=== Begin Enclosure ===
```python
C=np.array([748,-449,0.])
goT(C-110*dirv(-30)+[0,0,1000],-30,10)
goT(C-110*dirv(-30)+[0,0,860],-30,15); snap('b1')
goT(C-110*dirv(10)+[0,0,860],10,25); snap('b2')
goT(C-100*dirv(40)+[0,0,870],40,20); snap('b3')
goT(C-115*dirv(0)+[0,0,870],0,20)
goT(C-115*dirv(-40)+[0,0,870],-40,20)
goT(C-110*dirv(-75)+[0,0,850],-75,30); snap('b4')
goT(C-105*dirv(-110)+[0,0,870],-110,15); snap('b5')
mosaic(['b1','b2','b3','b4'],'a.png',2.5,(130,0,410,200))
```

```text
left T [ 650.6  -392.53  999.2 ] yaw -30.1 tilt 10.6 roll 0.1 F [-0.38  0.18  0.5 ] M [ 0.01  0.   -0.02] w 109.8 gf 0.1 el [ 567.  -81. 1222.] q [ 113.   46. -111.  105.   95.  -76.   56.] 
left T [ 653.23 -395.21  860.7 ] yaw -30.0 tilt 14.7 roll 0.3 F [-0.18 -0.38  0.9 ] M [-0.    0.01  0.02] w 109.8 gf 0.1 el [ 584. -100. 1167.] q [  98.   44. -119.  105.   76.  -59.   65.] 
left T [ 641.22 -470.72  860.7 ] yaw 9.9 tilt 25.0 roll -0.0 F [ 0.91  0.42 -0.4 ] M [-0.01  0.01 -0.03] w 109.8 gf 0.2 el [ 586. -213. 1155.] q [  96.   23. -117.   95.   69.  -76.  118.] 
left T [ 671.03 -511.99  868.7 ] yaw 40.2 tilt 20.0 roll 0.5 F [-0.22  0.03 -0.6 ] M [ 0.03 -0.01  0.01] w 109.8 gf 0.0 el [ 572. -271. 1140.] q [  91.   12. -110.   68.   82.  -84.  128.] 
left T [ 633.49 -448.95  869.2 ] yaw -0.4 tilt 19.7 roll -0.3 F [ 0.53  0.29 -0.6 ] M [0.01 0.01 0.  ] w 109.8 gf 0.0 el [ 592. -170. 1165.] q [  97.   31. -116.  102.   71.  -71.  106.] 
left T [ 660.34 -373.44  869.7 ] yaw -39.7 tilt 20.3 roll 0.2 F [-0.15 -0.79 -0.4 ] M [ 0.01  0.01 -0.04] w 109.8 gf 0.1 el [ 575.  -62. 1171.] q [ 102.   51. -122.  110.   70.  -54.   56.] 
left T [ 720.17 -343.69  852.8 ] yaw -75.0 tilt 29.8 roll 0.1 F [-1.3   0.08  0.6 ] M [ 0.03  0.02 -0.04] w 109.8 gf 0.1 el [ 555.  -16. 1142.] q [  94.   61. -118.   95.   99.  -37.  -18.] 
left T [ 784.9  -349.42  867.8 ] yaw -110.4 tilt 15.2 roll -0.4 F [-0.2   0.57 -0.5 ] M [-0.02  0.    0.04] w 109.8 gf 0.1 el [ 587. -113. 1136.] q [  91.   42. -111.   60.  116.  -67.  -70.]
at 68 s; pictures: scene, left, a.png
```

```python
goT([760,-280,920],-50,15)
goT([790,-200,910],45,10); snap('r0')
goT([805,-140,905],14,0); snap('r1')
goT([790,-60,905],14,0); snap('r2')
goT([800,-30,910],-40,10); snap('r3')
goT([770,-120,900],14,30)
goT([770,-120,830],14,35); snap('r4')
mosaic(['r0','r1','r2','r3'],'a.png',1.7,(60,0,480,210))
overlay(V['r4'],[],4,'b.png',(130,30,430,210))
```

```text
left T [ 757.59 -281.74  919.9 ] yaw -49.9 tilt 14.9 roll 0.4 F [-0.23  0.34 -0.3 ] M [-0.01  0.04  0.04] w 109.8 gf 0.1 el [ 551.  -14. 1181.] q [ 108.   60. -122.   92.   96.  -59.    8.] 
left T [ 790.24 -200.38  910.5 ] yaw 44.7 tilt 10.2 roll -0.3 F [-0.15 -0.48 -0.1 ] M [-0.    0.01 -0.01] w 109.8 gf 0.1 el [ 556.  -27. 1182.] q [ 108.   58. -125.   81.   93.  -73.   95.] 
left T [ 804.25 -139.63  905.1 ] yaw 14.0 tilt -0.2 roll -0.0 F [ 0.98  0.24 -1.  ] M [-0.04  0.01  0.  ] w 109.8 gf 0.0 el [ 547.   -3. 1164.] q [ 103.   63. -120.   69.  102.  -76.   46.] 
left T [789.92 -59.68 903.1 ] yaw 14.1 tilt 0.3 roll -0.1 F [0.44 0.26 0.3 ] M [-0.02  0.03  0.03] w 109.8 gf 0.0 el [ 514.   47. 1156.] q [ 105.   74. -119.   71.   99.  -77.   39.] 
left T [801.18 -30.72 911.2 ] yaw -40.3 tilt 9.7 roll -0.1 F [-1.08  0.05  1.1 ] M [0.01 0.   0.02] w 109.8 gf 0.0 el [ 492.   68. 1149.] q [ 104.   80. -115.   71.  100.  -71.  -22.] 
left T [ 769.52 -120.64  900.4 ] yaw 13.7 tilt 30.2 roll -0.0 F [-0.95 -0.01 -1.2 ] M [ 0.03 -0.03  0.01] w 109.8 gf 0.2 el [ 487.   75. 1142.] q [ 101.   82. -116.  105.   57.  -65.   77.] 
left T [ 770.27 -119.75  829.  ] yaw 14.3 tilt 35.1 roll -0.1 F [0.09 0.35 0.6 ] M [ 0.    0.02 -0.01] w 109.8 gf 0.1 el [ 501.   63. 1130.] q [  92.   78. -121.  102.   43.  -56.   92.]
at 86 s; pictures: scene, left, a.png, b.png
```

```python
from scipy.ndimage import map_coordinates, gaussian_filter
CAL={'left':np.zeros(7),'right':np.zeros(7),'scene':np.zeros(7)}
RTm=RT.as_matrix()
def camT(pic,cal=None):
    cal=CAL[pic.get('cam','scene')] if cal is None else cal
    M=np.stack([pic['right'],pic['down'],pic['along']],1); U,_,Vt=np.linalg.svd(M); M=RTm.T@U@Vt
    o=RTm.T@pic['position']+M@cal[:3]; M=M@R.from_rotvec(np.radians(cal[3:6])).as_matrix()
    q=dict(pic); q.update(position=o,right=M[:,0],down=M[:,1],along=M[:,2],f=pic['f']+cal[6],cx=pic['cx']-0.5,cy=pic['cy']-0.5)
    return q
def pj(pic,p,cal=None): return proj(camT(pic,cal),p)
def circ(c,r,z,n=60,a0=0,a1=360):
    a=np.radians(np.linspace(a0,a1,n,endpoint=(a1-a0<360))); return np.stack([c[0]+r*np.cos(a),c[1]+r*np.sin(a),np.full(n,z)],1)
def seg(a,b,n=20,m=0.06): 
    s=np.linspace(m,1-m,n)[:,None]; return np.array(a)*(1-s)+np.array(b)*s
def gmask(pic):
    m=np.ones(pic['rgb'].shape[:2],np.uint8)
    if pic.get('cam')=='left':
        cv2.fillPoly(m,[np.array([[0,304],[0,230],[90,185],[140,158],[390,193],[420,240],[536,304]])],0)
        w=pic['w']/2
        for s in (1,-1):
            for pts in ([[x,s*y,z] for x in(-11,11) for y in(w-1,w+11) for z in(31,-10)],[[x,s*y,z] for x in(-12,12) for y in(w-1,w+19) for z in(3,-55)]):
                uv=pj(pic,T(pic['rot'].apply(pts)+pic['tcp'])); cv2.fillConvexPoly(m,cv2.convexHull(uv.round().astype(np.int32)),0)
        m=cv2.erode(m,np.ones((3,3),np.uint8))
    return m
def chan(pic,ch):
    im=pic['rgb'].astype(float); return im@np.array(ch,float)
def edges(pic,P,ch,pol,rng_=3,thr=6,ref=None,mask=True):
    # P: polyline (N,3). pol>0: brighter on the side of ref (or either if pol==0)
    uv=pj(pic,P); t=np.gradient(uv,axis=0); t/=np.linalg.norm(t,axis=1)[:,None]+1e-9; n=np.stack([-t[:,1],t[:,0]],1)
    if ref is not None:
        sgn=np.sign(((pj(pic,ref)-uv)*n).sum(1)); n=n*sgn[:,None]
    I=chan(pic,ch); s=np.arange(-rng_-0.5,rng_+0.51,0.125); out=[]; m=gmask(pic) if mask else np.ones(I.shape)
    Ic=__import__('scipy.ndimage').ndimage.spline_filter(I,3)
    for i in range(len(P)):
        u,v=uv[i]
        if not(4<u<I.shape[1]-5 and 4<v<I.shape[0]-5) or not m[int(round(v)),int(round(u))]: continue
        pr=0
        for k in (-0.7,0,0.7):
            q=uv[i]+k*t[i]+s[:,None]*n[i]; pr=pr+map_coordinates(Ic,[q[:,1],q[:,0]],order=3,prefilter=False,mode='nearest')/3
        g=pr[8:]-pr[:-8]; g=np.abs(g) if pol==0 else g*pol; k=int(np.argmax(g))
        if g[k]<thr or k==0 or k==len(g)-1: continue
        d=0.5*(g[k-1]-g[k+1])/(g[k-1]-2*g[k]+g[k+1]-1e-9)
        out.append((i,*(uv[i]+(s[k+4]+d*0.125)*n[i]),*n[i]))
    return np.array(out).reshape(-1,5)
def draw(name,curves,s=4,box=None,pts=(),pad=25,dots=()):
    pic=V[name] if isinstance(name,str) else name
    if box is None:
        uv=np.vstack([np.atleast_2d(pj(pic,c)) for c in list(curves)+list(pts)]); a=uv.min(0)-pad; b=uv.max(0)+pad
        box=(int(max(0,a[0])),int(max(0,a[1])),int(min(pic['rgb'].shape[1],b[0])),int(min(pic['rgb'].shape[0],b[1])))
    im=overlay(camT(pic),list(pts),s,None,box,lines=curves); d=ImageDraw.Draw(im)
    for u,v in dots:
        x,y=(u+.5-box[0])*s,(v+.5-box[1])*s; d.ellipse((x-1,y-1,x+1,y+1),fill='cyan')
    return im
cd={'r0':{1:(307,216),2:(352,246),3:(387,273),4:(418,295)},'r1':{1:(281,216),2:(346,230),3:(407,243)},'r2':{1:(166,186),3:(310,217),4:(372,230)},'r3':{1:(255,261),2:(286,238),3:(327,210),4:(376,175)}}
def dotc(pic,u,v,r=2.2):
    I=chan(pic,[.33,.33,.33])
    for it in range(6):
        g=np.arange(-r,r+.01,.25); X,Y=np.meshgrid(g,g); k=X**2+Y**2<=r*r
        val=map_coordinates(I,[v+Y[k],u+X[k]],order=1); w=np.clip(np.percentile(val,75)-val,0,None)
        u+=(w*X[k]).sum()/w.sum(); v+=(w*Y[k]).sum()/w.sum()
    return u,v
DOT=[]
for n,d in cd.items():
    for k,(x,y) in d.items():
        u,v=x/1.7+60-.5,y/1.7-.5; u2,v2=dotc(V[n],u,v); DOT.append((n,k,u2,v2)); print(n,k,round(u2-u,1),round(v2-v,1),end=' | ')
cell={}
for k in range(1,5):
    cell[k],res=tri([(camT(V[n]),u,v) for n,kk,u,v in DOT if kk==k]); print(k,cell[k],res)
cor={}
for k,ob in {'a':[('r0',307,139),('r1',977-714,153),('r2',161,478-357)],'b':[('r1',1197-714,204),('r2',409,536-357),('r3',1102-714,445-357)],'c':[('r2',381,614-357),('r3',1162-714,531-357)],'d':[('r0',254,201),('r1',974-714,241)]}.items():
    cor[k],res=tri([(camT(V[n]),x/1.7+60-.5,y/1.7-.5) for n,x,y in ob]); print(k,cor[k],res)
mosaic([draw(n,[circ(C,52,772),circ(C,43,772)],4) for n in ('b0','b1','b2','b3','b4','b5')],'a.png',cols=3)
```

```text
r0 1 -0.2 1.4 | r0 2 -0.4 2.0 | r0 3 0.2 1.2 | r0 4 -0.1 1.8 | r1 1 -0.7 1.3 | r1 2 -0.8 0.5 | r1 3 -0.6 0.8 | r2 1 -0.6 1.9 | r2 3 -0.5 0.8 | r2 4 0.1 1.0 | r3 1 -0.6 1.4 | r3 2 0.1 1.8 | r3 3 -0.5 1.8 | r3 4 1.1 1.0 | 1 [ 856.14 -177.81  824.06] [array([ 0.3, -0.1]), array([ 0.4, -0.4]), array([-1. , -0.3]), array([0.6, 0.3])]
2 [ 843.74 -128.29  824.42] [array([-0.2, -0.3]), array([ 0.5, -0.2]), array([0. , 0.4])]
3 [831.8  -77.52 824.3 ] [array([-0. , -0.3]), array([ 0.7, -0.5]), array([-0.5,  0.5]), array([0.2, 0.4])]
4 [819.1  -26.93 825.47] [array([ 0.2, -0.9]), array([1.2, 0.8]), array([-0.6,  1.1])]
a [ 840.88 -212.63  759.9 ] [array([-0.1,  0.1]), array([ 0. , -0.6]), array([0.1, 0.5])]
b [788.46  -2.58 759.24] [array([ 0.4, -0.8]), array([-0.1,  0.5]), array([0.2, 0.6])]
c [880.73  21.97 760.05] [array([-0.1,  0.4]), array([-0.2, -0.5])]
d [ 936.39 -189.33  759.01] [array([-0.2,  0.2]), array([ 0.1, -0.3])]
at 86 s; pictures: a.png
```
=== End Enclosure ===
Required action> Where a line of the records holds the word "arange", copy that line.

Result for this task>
    I=chan(pic,ch); s=np.arange(-rng_-0.5,rng_+0.51,0.125); out=[]; m=gmask(pic) if mask else np.ones(I.shape)
        g=np.arange(-r,r+.01,.25); X,Y=np.meshgrid(g,g); k=X**2+Y**2<=r*r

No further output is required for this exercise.